So yeah, there are a lot of points there.

* The neurons that report what your eyes are seeing try to save energy by not firing when they don’t detect a change
* On high-contrast spots (black-yellow and blue-white) they rapidly work out that the image is no longer changing and stop firing quickly
* Because the contrast is high, the amount of neural activity is high
* On low-contrast spots (black-blue and white-yellow), it takes longer to work out that the image is no longer changing and keep firing for longer.
* Because the contrast is low, the amount of neural activity is lower.

This means that the highest activity regions in your vision will *start out* at the black-yellow and blue-white boundaries, but since that activity falls off rapidly, it’ll fall below the activity level of the low-contrast boundaries. Which means the “high activity” region in your vision changes. Your brain’s image processing methodology apparently identifies that as movement. And it also identifies a lot of things moving in unison as one larger thing, which makes the whole discs appear to spin.

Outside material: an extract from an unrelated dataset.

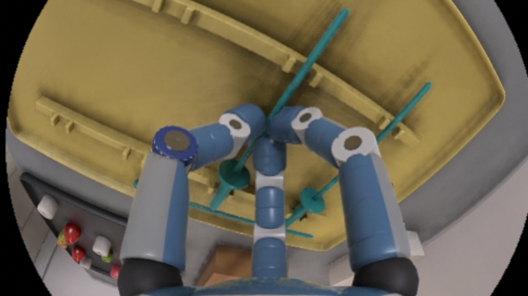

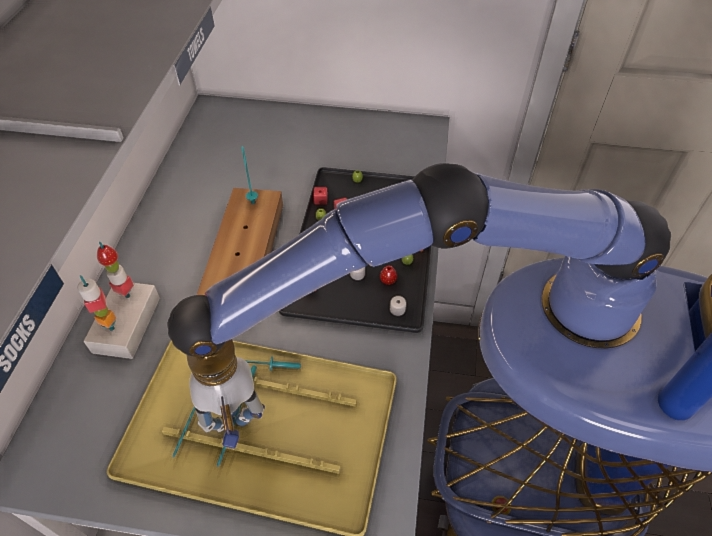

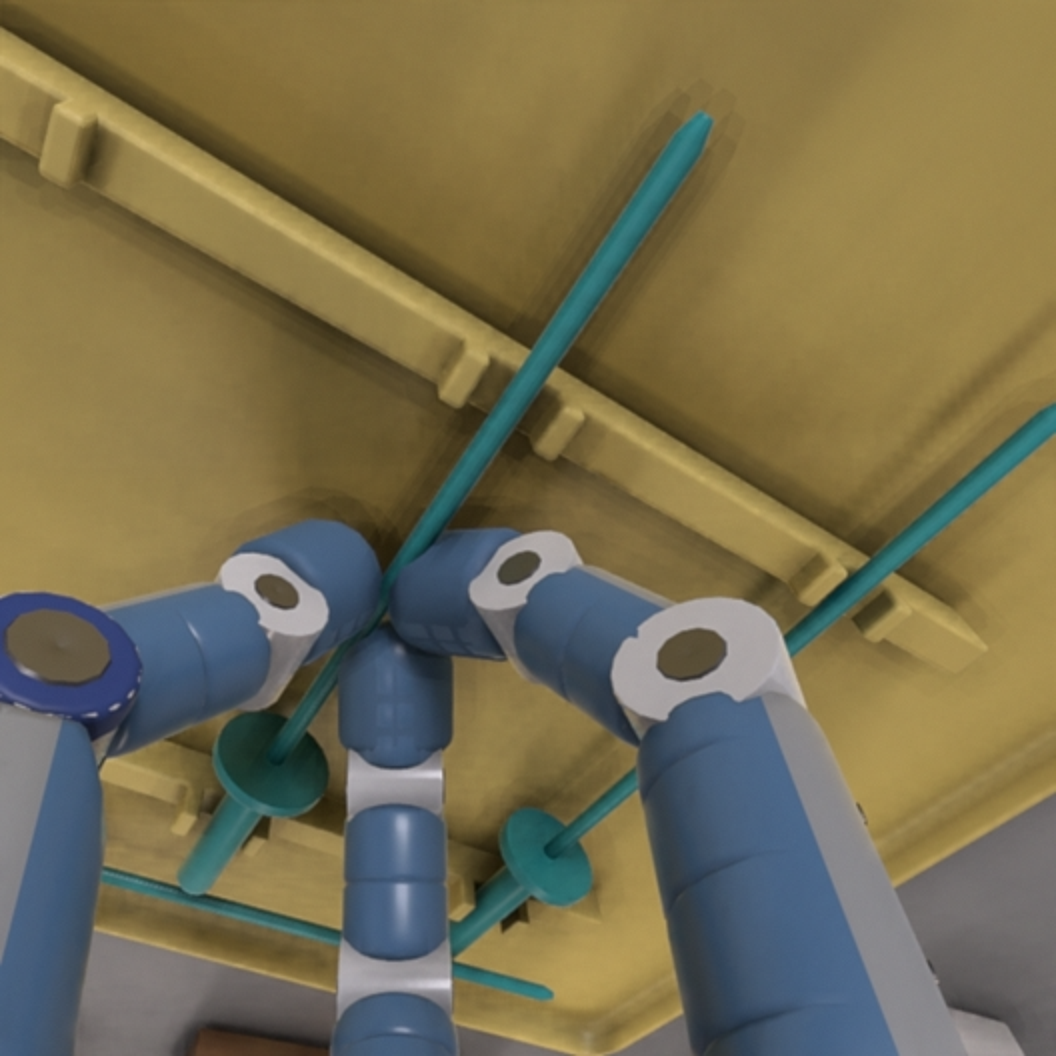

Your vision is not like a camera; your brain does a *lot* of post-processing on it. You only have a tiny patch of sharp vision https://en.wikipedia.org/wiki/Fovea_centralis (about twice the size of your thumbnail held at arm’s length), and your eyes [dart around involuntarily](https://en.wikipedia.org/wiki/Saccade) to sample additional data. Your brain uses that, the blurry data from your peripheral vision, and what you *expect* to see to paint over the rest of your field of vision, including the [blind spot that all vertebrates have](https://en.wikipedia.org/wiki/Blind_spot_(vision)).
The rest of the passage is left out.